DeFiChain Basics: The DeFiChain DEX

solros
BLOCK6
Published in
6 min readApr 25, 2022

After my first more general post about the mechanics of decentralized exchanges, I will put extra focus on DeFiChain in this one and explain some details that are specific to DeFiChain.

What are the “max price” and the “slippage tolerance”?

When submitting a pool swap transaction, you have the option to specify a maximal price that you are willing to pay. The transaction will not be added to a block and hence the swap will not be executed if the price is higher. If a swap with a max price is executed, you will get at least

output ≥ input • (1-fee) / maxPrice

So if you want to swap 1000 DUSD to dTSLA for a max price of 1100 DUSD, the swap fee in the TSLA-DUSD pool is 0.4% and you will get at least 1000 • 0.996 / 1100 = 0.90545455 dTSLA if the swap is executed.
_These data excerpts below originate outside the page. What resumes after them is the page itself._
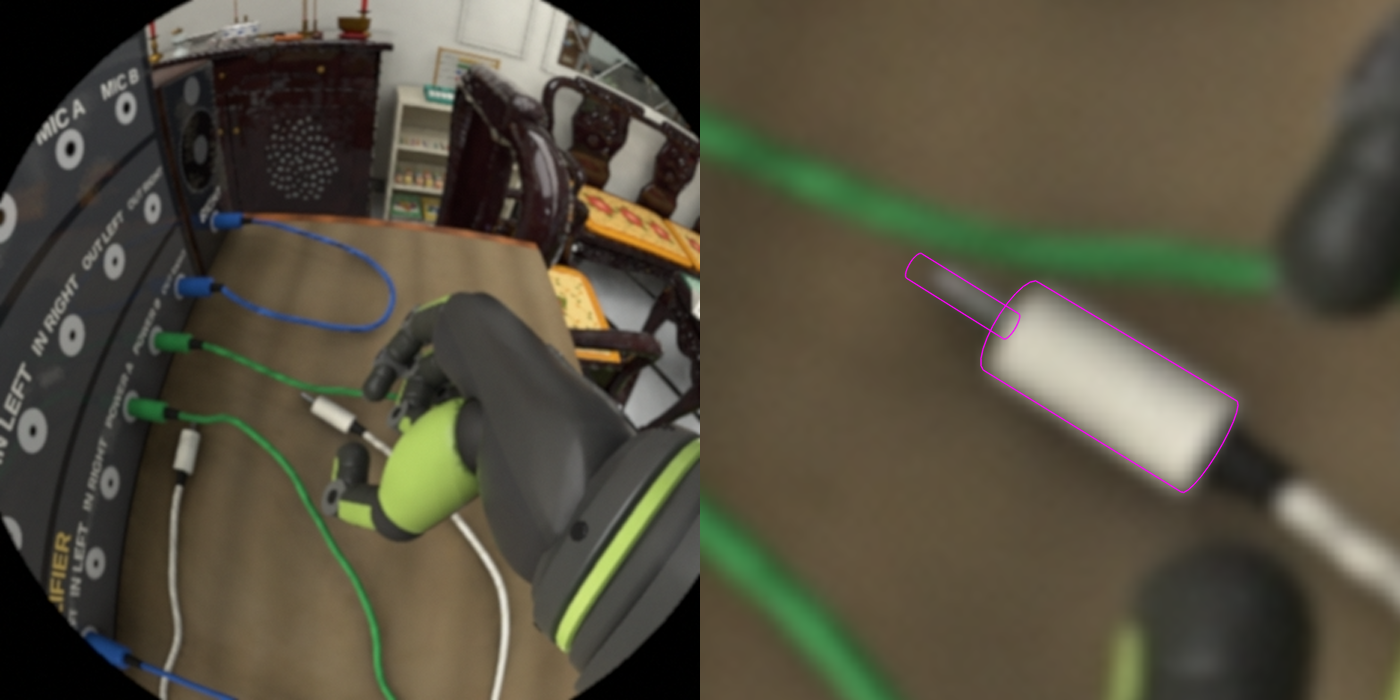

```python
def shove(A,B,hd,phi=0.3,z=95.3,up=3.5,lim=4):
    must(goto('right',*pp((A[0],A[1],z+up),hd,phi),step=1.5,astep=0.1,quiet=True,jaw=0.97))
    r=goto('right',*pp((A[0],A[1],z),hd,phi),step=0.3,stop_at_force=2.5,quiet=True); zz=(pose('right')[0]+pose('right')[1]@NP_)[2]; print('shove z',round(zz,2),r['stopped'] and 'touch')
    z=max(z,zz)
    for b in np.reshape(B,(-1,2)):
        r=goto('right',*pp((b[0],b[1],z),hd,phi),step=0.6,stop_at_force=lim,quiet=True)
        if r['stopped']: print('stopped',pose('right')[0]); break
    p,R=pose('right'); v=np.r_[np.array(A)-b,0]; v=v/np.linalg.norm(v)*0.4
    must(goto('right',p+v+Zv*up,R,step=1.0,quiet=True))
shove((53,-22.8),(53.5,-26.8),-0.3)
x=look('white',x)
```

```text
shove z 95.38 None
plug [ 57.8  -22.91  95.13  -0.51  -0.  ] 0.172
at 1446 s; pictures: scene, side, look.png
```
Note that it may happen that you can only swap a smaller amount than you want to swap at your set max price. In such a situation, an order on a centralized exchanges would only be partially execute. On a DEX, however, there are no partial executions. The swap will not go through. You can then of course try again with a smaller amount.
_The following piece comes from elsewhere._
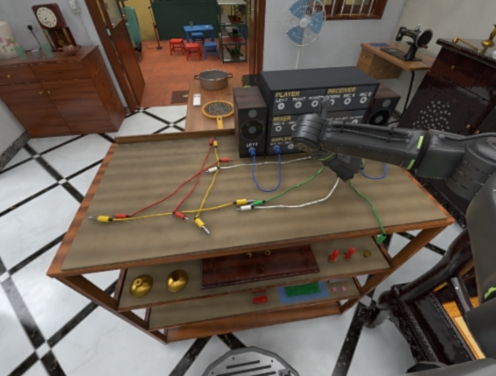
It is also important and interesting to note that while on a centralized exchange there is always a “buy” and a “sell” direction for each trading pair, a DEX is symmetric and both sides are equal. You always buy! (Also you always sell — but the price is defined from a buyer’s perspective.) If you are used to thinking in min prices for selling, you simply need to use the inverse as a max price. For example, if you want to sell TSLA to DUSD for a price of at least 1000 DUSD, you need to set the max price to 1/1000 since you want to pay at most 1/1000 TSLA for one DUSD.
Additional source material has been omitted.